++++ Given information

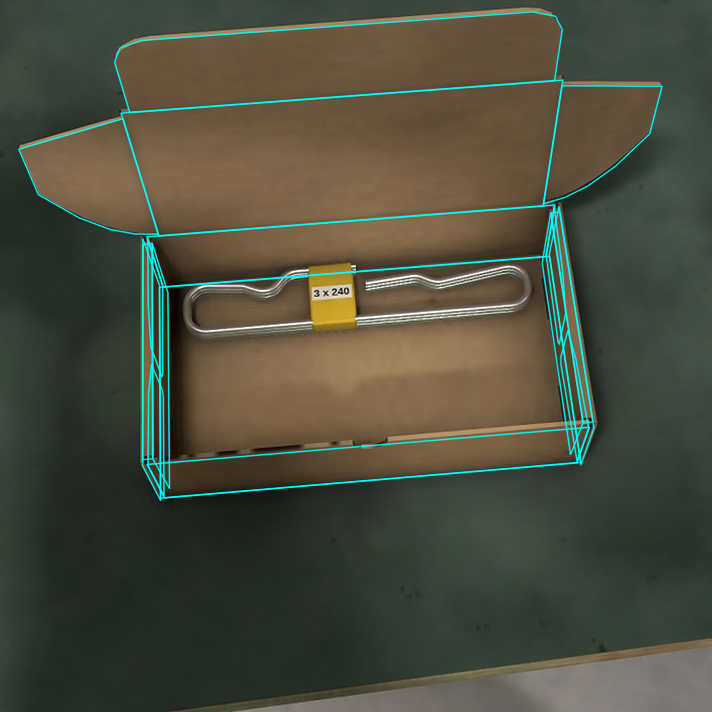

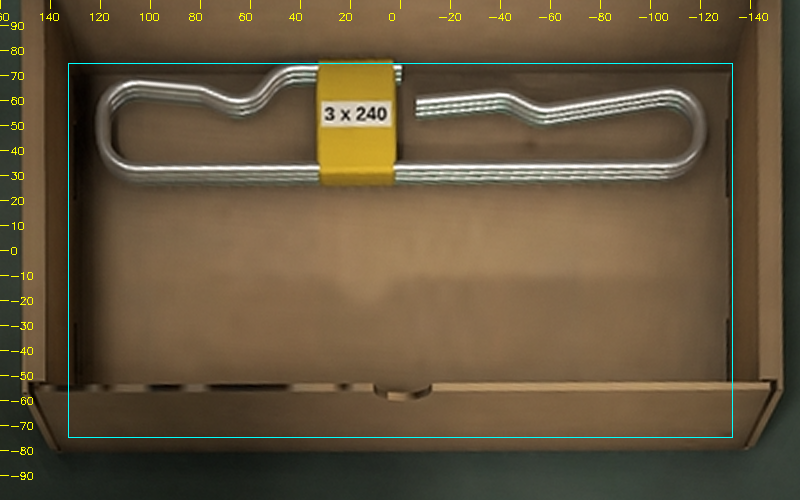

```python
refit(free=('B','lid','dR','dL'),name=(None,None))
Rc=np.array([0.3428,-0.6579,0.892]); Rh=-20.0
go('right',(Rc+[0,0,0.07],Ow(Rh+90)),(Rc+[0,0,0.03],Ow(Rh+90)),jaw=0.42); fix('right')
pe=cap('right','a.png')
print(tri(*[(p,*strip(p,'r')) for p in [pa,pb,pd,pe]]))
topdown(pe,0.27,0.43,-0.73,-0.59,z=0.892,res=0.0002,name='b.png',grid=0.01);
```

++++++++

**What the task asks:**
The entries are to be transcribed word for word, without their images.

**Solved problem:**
```python
refit(free=('B','lid','dR','dL'),name=(None,None))
Rc=np.array([0.3428,-0.6579,0.892]); Rh=-20.0
go('right',(Rc+[0,0,0.07],Ow(Rh+90)),(Rc+[0,0,0.03],Ow(Rh+90)),jaw=0.42); fix('right')
pe=cap('right','a.png')
print(tri(*[(p,*strip(p,'r')) for p in [pa,pb,pd,pe]]))
topdown(pe,0.27,0.43,-0.73,-0.59,z=0.892,res=0.0002,name='b.png',grid=0.01);
```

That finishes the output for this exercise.